- Event poster featuring PCO and Rush
- Promotion: Ring of Honor
- Date: December 13, 2019 (PPV) December 15, 2019 (TV tapings)
- City: Baltimore, Maryland Philadelphia, Pennsylvania
- Venue: UMBC Event Center 2300 Arena
- Attendance: 1,000

Event chronology
| ← Previous Death Before Dishonor XVII | Next → ROH 18th Anniversary Show |

Final Battle chronology
| ← Previous 2018 | Next → 2020 |

= Final Battle (2019) =

2019 Ring of Honor professional wrestling event

Final Battle (2019) was a two-night professional wrestling event produced by American promotion Ring of Honor (ROH). It took place on Friday, December 13 and Sunday, December 15, 2019, at the UMBC Event Center in Baltimore, Maryland and the 2300 Arena in Philadelphia, Pennsylvania, respectively. Friday's show was a pay-per-view broadcast, while Sunday's was a set of tapings for ROH's flagship program Ring of Honor Wrestling. It was the 18th event under the Final Battle chronology.

==Storylines==
The event featured professional wrestling matches, which involve different wrestlers from pre-existing scripted feuds, plots, and storylines that play out on ROH's television programs. Wrestlers portray villains or heroes as they follow a series of events that build tension and culminate in a wrestling match or series of matches.

PCO challenged Rush for the ROH World Championship by virtue of winning an eight-man single elimination tournament to determine the #1 contender for the title at this event.

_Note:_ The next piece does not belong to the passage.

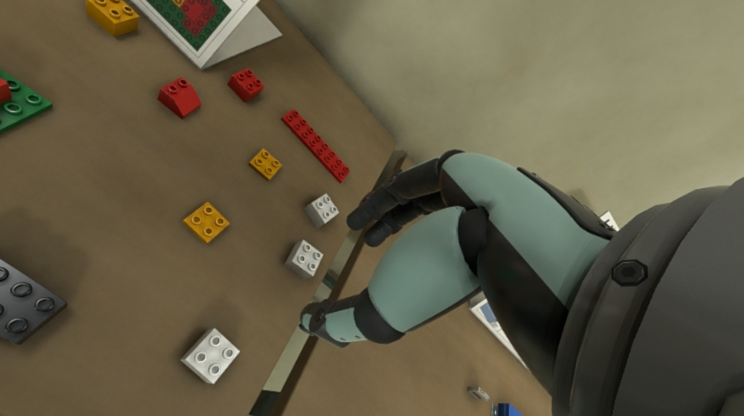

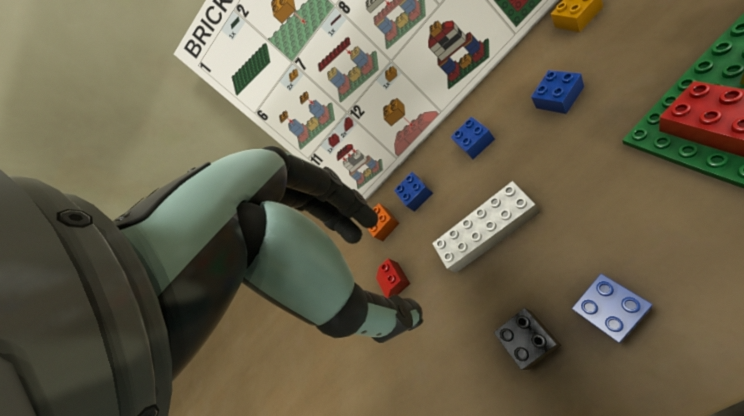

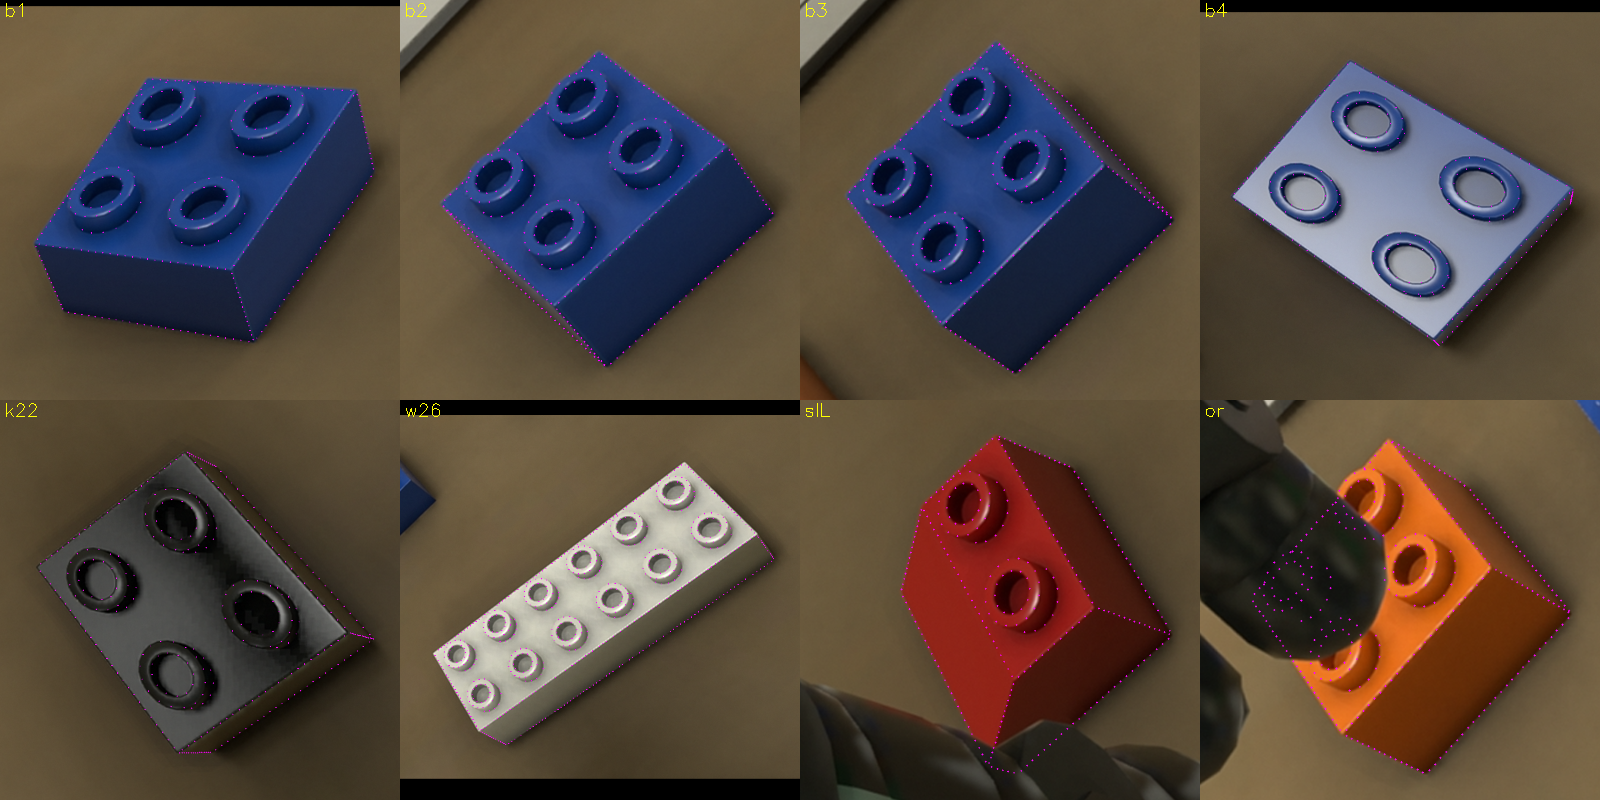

PCO defeated Kenny King in the first round, Dalton Castle in the semifinals and then his Villain Enterprises stablemate Marty Scurll in the final.

==Results==
===Night 1 Final Battle (PPV)===

| No. | Results | Stipulations | Times |
| 1^{P} | Silas Young and Josh Woods defeated Dalton Castle and Joe Hendry | Tag team match | 09:14 |
| 2^{P} | Kenny King (with Amy Rose) defeated Rhett Titus | Singles match | 11:10 |
| 3^{P} | Jeff Cobb defeated Dan Maff | Singles match | 08:50 |
| 4 | Bandido and Flamita defeated Villain Enterprises (Marty Scurll and Flip Gordon) (with Brody King) | Tag team match | 13:51 |
| 5 | Vincent defeated Matt Taven | Singles match | 13:32 |
| 6 | Mark Haskins (with Vicky Haskins) defeated Bully Ray | Street Fight | 16:30 |
| 7 | Alex Shelley defeated Colt Cabana | Singles match | 06:31 |
| 8 | Maria Manic defeated Angelina Love (with Mandy Leon) | Singles match | 06:24 |
| 9 | Dragon Lee defeated Shane Taylor (c) (with Bishop Khan, Malcolm Moses, and Ron Hunt) | Singles match for the ROH World Television Championship | 14:34 |
| 10 | Jay Lethal and Jonathan Gresham defeated The Briscoe Brothers (Jay Briscoe and Mark Briscoe) (c) | Tag team match for the ROH World Tag Team Championship | 21:54 |
| 11 | PCO (with Destro) defeated Rush (c) | "Friday the 13th Massacre" No Disqualification match for the ROH World Championship | 22:23 |
| (c) | – the champion(s) heading into the match |
| P | – the match was broadcast on the pre-show |

===Night 2: Final Battle Fallout (TV tapings)===

| No. | Results | Stipulations |
|---|---|---|
| 1 | Mark Haskins defeated Hallowicked | Singles match |
| 2 | Nicole Savoy defeated Sumie Sakai | Singles match |
| 3 | Jonathan Gresham defeated Alex Shelley | Singles match |
| 4 | Bateman defeated Tracy Williams | Singles match |
| 5 | Silas Young and Josh Woods defeated The Briscoes | #1 contender Tag Team match for the ROH World Tag Team Championship |
| 6 | Flip Gordon defeated Rey Horus | Singles match |
| 7 | Villain Enterprises (PCO and Marty Scurll) defeated Jeff Cobb and Dan Maff | Tag Team match |

== Reception ==
When the main event was announced, PCO's election as Rush's rival for the World Championship was questioned, due to his age (51 years old). Also, PCO's title win was criticized. On the December 23, Wrestling Observer Newsletter published a poll where the PCO vs Rush was voted as the worst match of the event. Dave Meltzer gave the match a one star, saying "There were style issues between the two and the craziness just didn’t work in a world title situation".